Direct observation of core-shell structure and water uptake of individual submicron urban aerosol particles

Abstract. Determining the particle chemical morphology is crucial for unraveling reactive uptake in atmospheric multiphase and heterogeneous chemistry. However, it remains challenging due to the complexity and inhomogeneity of aerosols particles. Using a scanning transmission X-ray microscopy (STXM) coupled with near-edge X-ray absorption fine structure (NEXAFS) spectroscopy and an environmental cell, we imaged and quantified the chemical morphology and hygroscopic behavior of individual submicron urban aerosol particles. Results show that internally mixed particles composed of organic carbon and inorganic matter (OCIn) dominated the particle population (73.1 ± 7.4 %).

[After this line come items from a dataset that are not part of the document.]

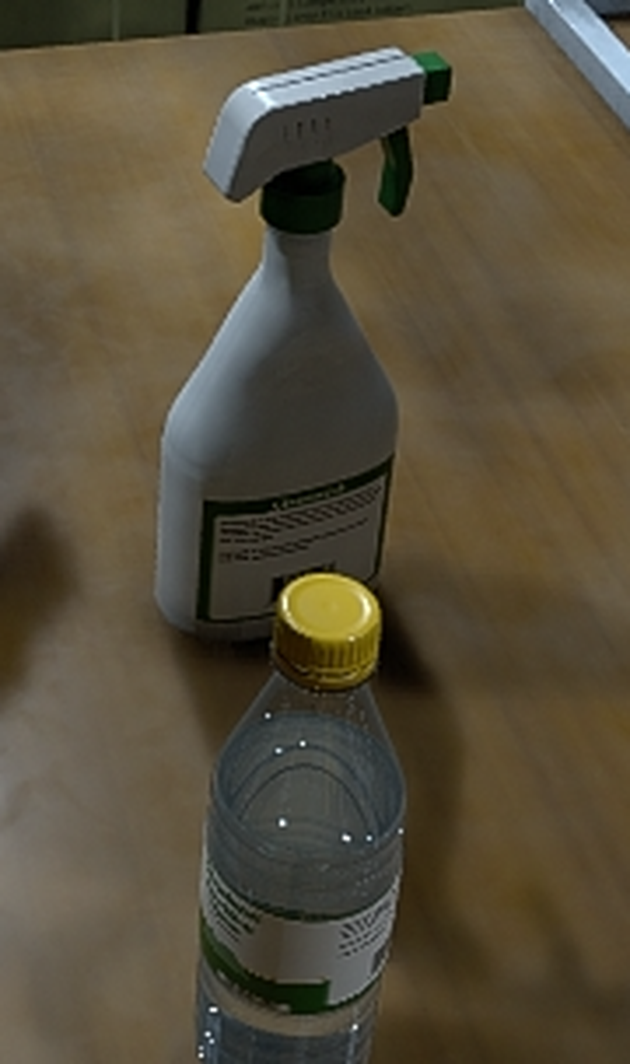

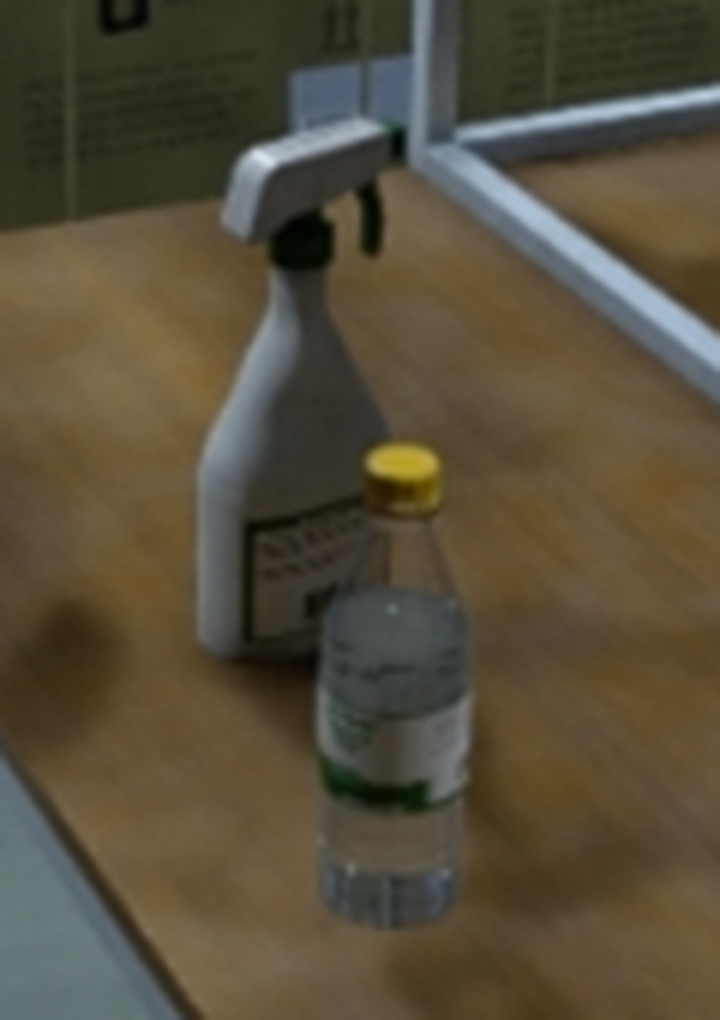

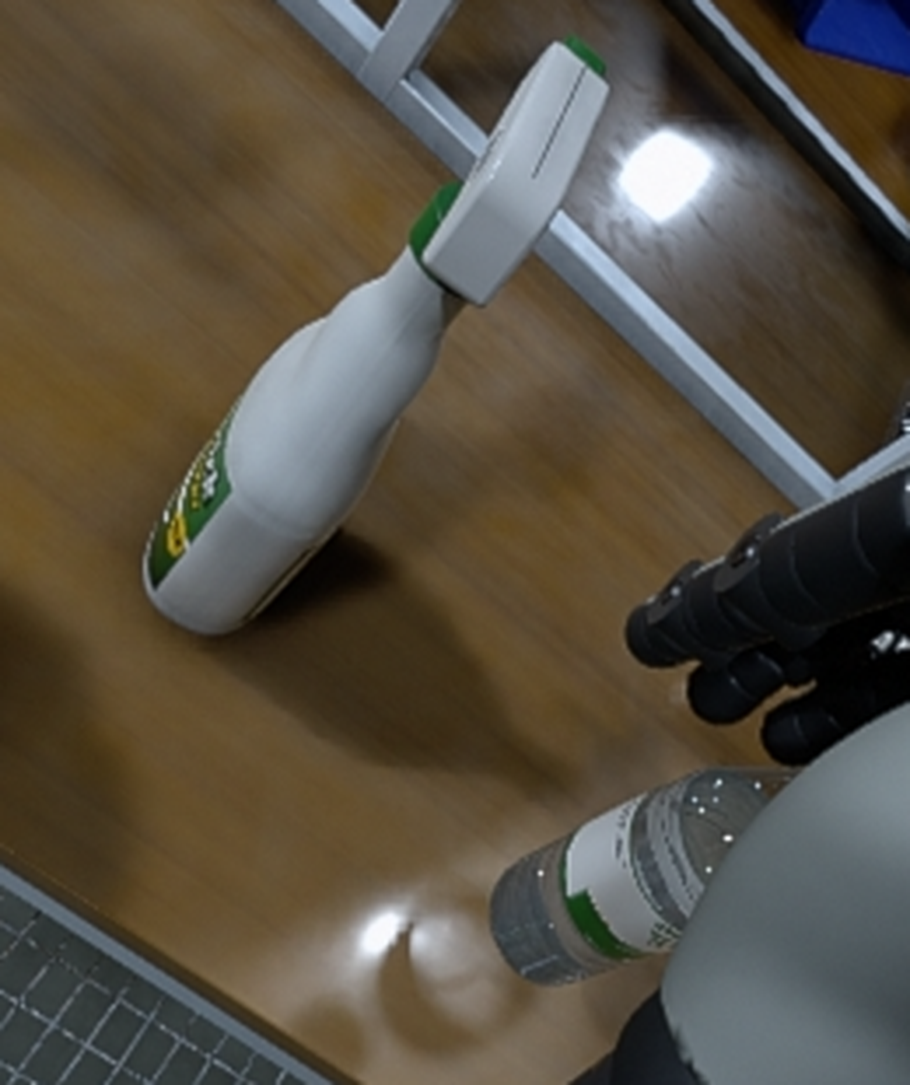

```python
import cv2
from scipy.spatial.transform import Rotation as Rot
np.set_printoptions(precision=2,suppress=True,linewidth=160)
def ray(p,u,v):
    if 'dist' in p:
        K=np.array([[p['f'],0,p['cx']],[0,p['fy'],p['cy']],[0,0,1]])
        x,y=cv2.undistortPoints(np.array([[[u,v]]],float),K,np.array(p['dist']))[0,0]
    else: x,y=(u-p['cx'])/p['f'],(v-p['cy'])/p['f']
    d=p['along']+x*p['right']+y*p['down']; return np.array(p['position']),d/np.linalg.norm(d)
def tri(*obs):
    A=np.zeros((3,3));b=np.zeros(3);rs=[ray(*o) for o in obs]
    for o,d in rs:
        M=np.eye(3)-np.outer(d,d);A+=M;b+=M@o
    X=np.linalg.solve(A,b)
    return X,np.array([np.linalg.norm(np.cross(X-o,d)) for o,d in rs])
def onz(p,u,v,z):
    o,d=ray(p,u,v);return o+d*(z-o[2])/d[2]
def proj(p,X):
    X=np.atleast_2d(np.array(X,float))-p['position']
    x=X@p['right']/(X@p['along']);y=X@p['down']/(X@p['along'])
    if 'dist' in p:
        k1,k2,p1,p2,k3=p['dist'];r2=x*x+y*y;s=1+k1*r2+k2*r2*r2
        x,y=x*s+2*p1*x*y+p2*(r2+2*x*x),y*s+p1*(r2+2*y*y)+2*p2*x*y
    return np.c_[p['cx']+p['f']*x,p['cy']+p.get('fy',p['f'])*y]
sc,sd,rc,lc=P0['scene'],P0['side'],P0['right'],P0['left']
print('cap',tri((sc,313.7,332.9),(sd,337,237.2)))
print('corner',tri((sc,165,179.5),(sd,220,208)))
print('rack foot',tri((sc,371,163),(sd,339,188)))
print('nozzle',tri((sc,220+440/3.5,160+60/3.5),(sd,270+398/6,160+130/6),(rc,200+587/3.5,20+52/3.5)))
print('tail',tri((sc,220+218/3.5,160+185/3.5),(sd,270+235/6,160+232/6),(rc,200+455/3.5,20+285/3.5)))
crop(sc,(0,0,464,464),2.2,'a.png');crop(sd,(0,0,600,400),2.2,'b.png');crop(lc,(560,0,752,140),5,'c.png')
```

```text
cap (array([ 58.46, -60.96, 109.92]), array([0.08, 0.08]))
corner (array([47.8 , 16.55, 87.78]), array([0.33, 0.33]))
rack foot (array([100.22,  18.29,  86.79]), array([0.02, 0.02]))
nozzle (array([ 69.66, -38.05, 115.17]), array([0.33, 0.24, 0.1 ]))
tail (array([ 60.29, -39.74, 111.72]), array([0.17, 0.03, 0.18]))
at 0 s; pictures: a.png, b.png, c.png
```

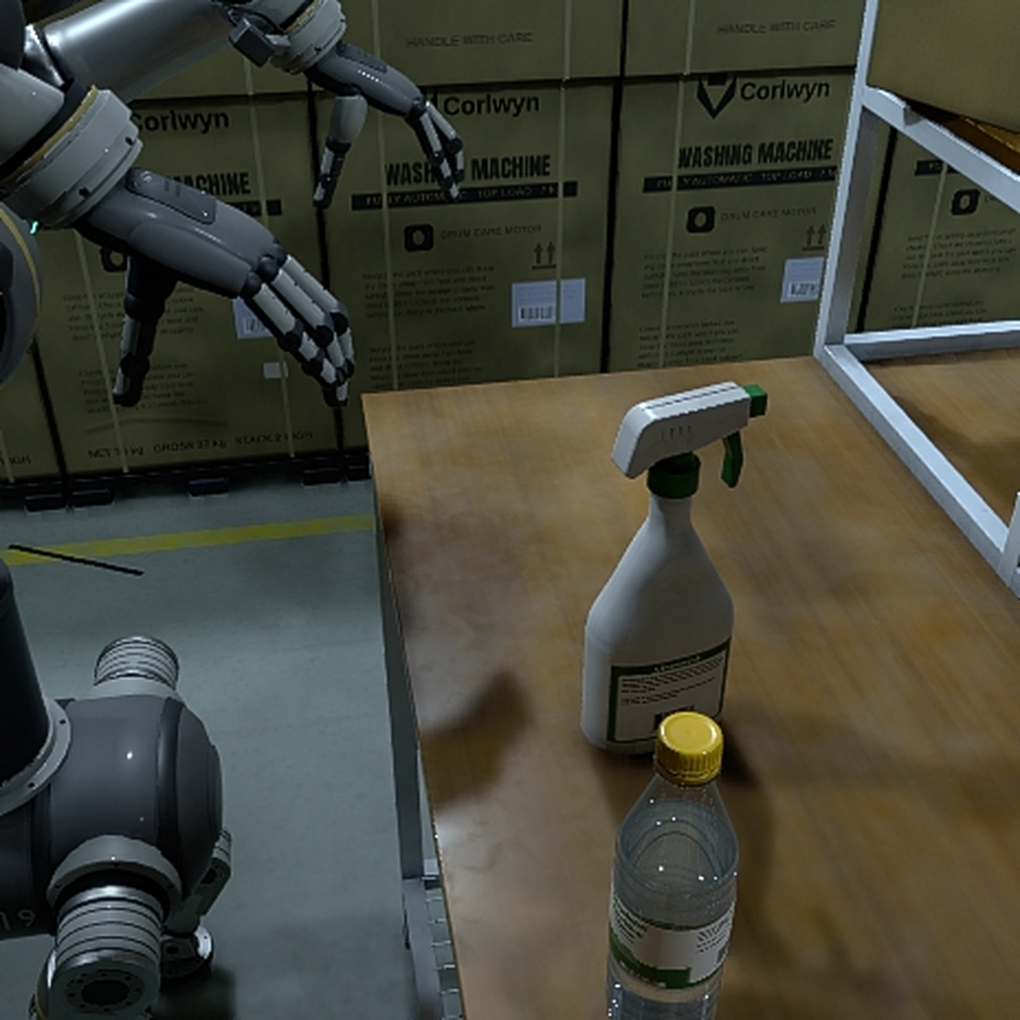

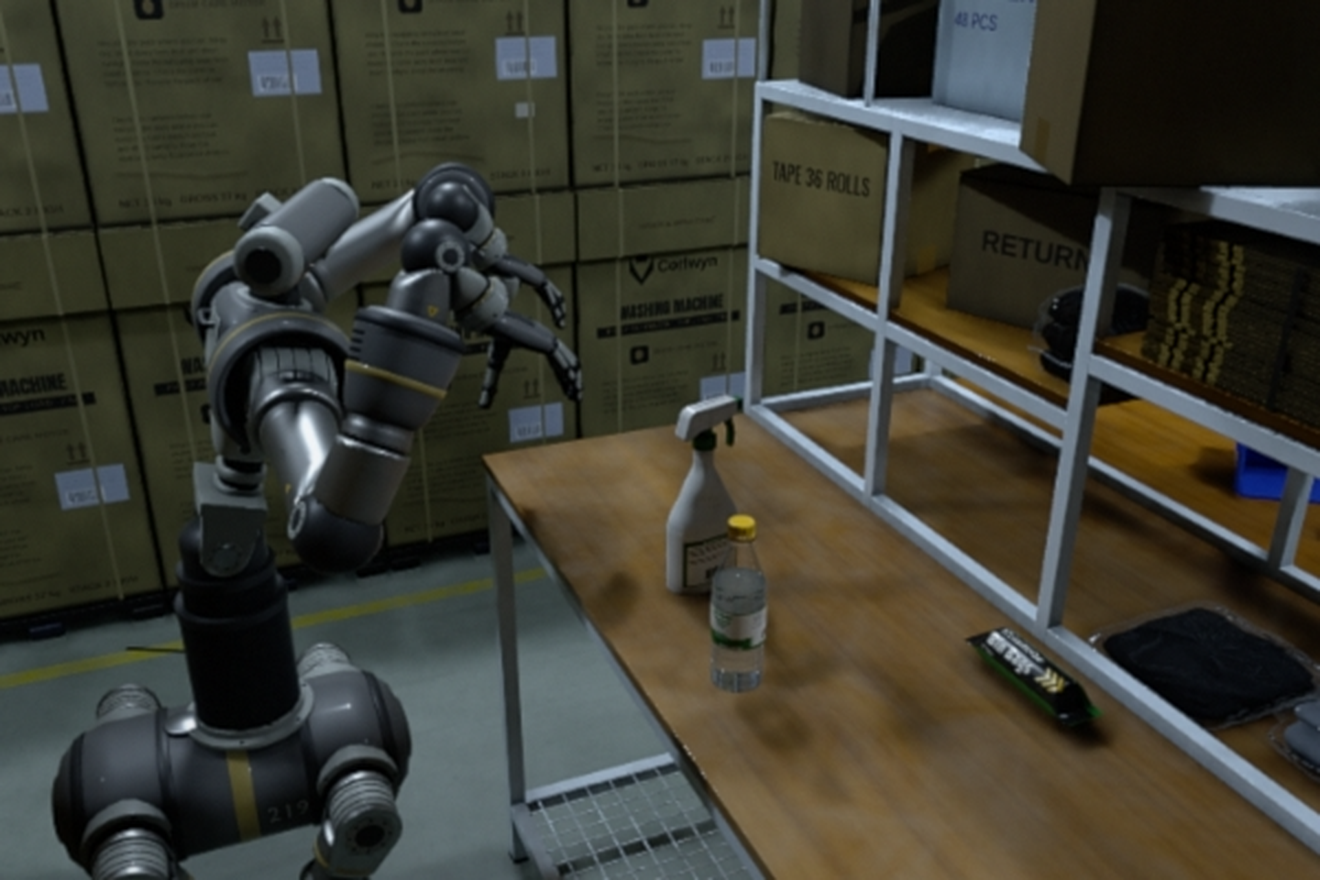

At 86 % relative humidity, 41.6 % of the particles took up water, with OCIn particles constituting 76.8 % of these hygroscopic particles. Most particles exhibited a core-shell structure under both dry and humid conditions, with an inorganic core and an organic shell. Our findings provide direct observational evidence of the core-shell structure and water uptake behavior of typical urban aerosols, which underscore the importance of incorporating the core-shell structure into models for predicting the reactive uptake coefficient of heterogeneous reactions.